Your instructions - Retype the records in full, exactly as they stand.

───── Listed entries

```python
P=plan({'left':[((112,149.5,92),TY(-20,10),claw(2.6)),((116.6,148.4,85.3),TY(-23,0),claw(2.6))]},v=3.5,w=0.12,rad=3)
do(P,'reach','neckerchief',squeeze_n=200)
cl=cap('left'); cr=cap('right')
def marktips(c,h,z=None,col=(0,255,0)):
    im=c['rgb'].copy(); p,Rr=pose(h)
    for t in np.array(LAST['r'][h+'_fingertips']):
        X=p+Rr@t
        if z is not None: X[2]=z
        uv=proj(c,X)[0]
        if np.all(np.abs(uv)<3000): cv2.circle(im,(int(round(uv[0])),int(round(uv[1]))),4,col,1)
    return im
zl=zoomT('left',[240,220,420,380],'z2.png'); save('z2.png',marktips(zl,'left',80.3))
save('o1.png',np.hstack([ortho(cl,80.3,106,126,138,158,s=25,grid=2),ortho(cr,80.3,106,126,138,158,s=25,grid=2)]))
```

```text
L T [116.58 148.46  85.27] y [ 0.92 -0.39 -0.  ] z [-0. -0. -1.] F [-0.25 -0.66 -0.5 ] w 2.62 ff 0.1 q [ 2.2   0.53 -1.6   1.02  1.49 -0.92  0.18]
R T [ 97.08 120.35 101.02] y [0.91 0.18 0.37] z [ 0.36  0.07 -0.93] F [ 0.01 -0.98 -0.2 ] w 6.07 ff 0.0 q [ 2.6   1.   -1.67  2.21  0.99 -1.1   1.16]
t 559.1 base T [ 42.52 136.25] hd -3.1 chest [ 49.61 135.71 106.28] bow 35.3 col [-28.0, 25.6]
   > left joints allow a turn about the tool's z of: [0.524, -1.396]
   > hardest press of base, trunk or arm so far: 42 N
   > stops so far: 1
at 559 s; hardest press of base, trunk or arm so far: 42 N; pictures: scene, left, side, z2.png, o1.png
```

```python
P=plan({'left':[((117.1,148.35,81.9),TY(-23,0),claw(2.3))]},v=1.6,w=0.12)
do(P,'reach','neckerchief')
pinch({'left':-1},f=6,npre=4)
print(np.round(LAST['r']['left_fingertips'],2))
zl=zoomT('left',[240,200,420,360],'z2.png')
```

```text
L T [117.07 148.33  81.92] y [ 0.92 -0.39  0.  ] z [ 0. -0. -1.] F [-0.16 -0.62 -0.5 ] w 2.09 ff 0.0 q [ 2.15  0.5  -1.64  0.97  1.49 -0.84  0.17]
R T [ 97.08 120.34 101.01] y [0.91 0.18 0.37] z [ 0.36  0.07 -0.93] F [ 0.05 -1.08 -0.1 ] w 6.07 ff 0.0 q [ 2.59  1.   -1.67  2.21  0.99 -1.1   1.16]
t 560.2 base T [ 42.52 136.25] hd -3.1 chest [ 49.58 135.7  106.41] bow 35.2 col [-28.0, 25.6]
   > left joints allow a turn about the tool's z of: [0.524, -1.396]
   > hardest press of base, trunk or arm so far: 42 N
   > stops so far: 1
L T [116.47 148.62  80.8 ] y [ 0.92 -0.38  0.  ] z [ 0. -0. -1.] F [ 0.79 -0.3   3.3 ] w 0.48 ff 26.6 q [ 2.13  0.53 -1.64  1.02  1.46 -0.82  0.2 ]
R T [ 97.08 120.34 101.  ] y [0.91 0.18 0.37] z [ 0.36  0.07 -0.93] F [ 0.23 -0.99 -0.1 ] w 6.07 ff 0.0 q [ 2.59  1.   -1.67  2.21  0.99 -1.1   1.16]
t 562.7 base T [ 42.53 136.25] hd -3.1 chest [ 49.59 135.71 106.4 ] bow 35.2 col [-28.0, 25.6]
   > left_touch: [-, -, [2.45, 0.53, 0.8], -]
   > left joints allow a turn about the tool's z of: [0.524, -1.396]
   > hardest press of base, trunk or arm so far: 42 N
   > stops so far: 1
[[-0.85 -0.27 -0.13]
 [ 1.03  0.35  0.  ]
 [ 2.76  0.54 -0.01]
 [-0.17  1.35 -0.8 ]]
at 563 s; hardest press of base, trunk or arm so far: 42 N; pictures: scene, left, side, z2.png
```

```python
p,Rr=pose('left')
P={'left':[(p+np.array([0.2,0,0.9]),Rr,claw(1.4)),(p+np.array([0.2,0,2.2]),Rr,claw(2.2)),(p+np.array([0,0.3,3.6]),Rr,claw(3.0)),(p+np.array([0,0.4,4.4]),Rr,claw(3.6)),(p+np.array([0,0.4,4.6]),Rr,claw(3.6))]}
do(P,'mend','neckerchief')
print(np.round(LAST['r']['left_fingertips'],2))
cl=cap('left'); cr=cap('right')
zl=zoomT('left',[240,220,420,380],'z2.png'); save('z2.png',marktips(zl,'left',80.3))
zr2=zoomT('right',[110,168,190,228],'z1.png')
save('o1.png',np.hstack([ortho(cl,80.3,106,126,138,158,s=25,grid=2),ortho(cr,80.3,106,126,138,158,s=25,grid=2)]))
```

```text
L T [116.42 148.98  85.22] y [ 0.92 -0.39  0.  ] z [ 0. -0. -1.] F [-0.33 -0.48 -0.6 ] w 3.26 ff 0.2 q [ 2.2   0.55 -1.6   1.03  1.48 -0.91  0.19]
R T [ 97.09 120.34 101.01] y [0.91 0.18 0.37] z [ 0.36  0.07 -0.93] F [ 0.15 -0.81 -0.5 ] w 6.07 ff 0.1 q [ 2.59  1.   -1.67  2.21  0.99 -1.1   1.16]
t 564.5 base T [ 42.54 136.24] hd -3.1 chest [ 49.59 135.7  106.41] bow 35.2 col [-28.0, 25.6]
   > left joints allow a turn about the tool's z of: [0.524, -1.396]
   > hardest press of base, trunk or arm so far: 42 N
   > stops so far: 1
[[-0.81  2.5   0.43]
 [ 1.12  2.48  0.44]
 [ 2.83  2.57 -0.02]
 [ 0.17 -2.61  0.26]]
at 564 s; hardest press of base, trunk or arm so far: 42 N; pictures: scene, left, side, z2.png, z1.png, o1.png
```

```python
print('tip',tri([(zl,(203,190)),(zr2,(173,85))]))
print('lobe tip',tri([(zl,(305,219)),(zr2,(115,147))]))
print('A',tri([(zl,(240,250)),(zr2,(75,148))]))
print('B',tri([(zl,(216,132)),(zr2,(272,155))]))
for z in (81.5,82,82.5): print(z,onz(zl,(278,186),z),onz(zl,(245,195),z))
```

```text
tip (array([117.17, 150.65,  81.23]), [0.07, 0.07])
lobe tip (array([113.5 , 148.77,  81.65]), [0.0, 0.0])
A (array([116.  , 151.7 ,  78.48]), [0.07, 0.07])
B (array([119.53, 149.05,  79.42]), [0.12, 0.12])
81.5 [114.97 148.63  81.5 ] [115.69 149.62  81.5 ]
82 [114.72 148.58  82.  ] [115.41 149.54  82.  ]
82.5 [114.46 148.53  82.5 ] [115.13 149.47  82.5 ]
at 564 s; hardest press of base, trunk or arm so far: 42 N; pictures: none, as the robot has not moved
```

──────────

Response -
```python
P=plan({'left':[((112,149.5,92),TY(-20,10),claw(2.6)),((116.6,148.4,85.3),TY(-23,0),claw(2.6))]},v=3.5,w=0.12,rad=3)
do(P,'reach','neckerchief',squeeze_n=200)
cl=cap('left'); cr=cap('right')
def marktips(c,h,z=None,col=(0,255,0)):
    im=c['rgb'].copy(); p,Rr=pose(h)
    for t in np.array(LAST['r'][h+'_fingertips']):
        X=p+Rr@t
        if z is not None: X[2]=z
        uv=proj(c,X)[0]
        if np.all(np.abs(uv)<3000): cv2.circle(im,(int(round(uv[0])),int(round(uv[1]))),4,col,1)
    return im
zl=zoomT('left',[240,220,420,380],'z2.png'); save('z2.png',marktips(zl,'left',80.3))
save('o1.png',np.hstack([ortho(cl,80.3,106,126,138,158,s=25,grid=2),ortho(cr,80.3,106,126,138,158,s=25,grid=2)]))
```

```text
L T [116.58 148.46  85.27] y [ 0.92 -0.39 -0.  ] z [-0. -0. -1.] F [-0.25 -0.66 -0.5 ] w 2.62 ff 0.1 q [ 2.2   0.53 -1.6   1.02  1.49 -0.92  0.18]
R T [ 97.08 120.35 101.02] y [0.91 0.18 0.37] z [ 0.36  0.07 -0.93] F [ 0.01 -0.98 -0.2 ] w 6.07 ff 0.0 q [ 2.6   1.   -1.67  2.21  0.99 -1.1   1.16]
t 559.1 base T [ 42.52 136.25] hd -3.1 chest [ 49.61 135.71 106.28] bow 35.3 col [-28.0, 25.6]
   > left joints allow a turn about the tool's z of: [0.524, -1.396]
   > hardest press of base, trunk or arm so far: 42 N
   > stops so far: 1
at 559 s; hardest press of base, trunk or arm so far: 42 N; pictures: scene, left, side, z2.png, o1.png
```

```python
P=plan({'left':[((117.1,148.35,81.9),TY(-23,0),claw(2.3))]},v=1.6,w=0.12)
do(P,'reach','neckerchief')
pinch({'left':-1},f=6,npre=4)
print(np.round(LAST['r']['left_fingertips'],2))
zl=zoomT('left',[240,200,420,360],'z2.png')
```

```text
L T [117.07 148.33  81.92] y [ 0.92 -0.39  0.  ] z [ 0. -0. -1.] F [-0.16 -0.62 -0.5 ] w 2.09 ff 0.0 q [ 2.15  0.5  -1.64  0.97  1.49 -0.84  0.17]
R T [ 97.08 120.34 101.01] y [0.91 0.18 0.37] z [ 0.36  0.07 -0.93] F [ 0.05 -1.08 -0.1 ] w 6.07 ff 0.0 q [ 2.59  1.   -1.67  2.21  0.99 -1.1   1.16]
t 560.2 base T [ 42.52 136.25] hd -3.1 chest [ 49.58 135.7  106.41] bow 35.2 col [-28.0, 25.6]
   > left joints allow a turn about the tool's z of: [0.524, -1.396]
   > hardest press of base, trunk or arm so far: 42 N
   > stops so far: 1
L T [116.47 148.62  80.8 ] y [ 0.92 -0.38  0.  ] z [ 0. -0. -1.] F [ 0.79 -0.3   3.3 ] w 0.48 ff 26.6 q [ 2.13  0.53 -1.64  1.02  1.46 -0.82  0.2 ]
R T [ 97.08 120.34 101.  ] y [0.91 0.18 0.37] z [ 0.36  0.07 -0.93] F [ 0.23 -0.99 -0.1 ] w 6.07 ff 0.0 q [ 2.59  1.   -1.67  2.21  0.99 -1.1   1.16]
t 562.7 base T [ 42.53 136.25] hd -3.1 chest [ 49.59 135.71 106.4 ] bow 35.2 col [-28.0, 25.6]
   > left_touch: [-, -, [2.45, 0.53, 0.8], -]
   > left joints allow a turn about the tool's z of: [0.524, -1.396]
   > hardest press of base, trunk or arm so far: 42 N
   > stops so far: 1
[[-0.85 -0.27 -0.13]
 [ 1.03  0.35  0.  ]
 [ 2.76  0.54 -0.01]
 [-0.17  1.35 -0.8 ]]
at 563 s; hardest press of base, trunk or arm so far: 42 N; pictures: scene, left, side, z2.png
```

```python
p,Rr=pose('left')
P={'left':[(p+np.array([0.2,0,0.9]),Rr,claw(1.4)),(p+np.array([0.2,0,2.2]),Rr,claw(2.2)),(p+np.array([0,0.3,3.6]),Rr,claw(3.0)),(p+np.array([0,0.4,4.4]),Rr,claw(3.6)),(p+np.array([0,0.4,4.6]),Rr,claw(3.6))]}
do(P,'mend','neckerchief')
print(np.round(LAST['r']['left_fingertips'],2))
cl=cap('left'); cr=cap('right')
zl=zoomT('left',[240,220,420,380],'z2.png'); save('z2.png',marktips(zl,'left',80.3))
zr2=zoomT('right',[110,168,190,228],'z1.png')
save('o1.png',np.hstack([ortho(cl,80.3,106,126,138,158,s=25,grid=2),ortho(cr,80.3,106,126,138,158,s=25,grid=2)]))
```

```text
L T [116.42 148.98  85.22] y [ 0.92 -0.39  0.  ] z [ 0. -0. -1.] F [-0.33 -0.48 -0.6 ] w 3.26 ff 0.2 q [ 2.2   0.55 -1.6   1.03  1.48 -0.91  0.19]
R T [ 97.09 120.34 101.01] y [0.91 0.18 0.37] z [ 0.36  0.07 -0.93] F [ 0.15 -0.81 -0.5 ] w 6.07 ff 0.1 q [ 2.59  1.   -1.67  2.21  0.99 -1.1   1.16]
t 564.5 base T [ 42.54 136.24] hd -3.1 chest [ 49.59 135.7  106.41] bow 35.2 col [-28.0, 25.6]
   > left joints allow a turn about the tool's z of: [0.524, -1.396]
   > hardest press of base, trunk or arm so far: 42 N
   > stops so far: 1
[[-0.81  2.5   0.43]
 [ 1.12  2.48  0.44]
 [ 2.83  2.57 -0.02]
 [ 0.17 -2.61  0.26]]
at 564 s; hardest press of base, trunk or arm so far: 42 N; pictures: scene, left, side, z2.png, z1.png, o1.png
```

```python
print('tip',tri([(zl,(203,190)),(zr2,(173,85))]))
print('lobe tip',tri([(zl,(305,219)),(zr2,(115,147))]))
print('A',tri([(zl,(240,250)),(zr2,(75,148))]))
print('B',tri([(zl,(216,132)),(zr2,(272,155))]))
for z in (81.5,82,82.5): print(z,onz(zl,(278,186),z),onz(zl,(245,195),z))
```

```text
tip (array([117.17, 150.65,  81.23]), [0.07, 0.07])
lobe tip (array([113.5 , 148.77,  81.65]), [0.0, 0.0])
A (array([116.  , 151.7 ,  78.48]), [0.07, 0.07])
B (array([119.53, 149.05,  79.42]), [0.12, 0.12])
81.5 [114.97 148.63  81.5 ] [115.69 149.62  81.5 ]
82 [114.72 148.58  82.  ] [115.41 149.54  82.  ]
82.5 [114.46 148.53  82.5 ] [115.13 149.47  82.5 ]
at 564 s; hardest press of base, trunk or arm so far: 42 N; pictures: none, as the robot has not moved
```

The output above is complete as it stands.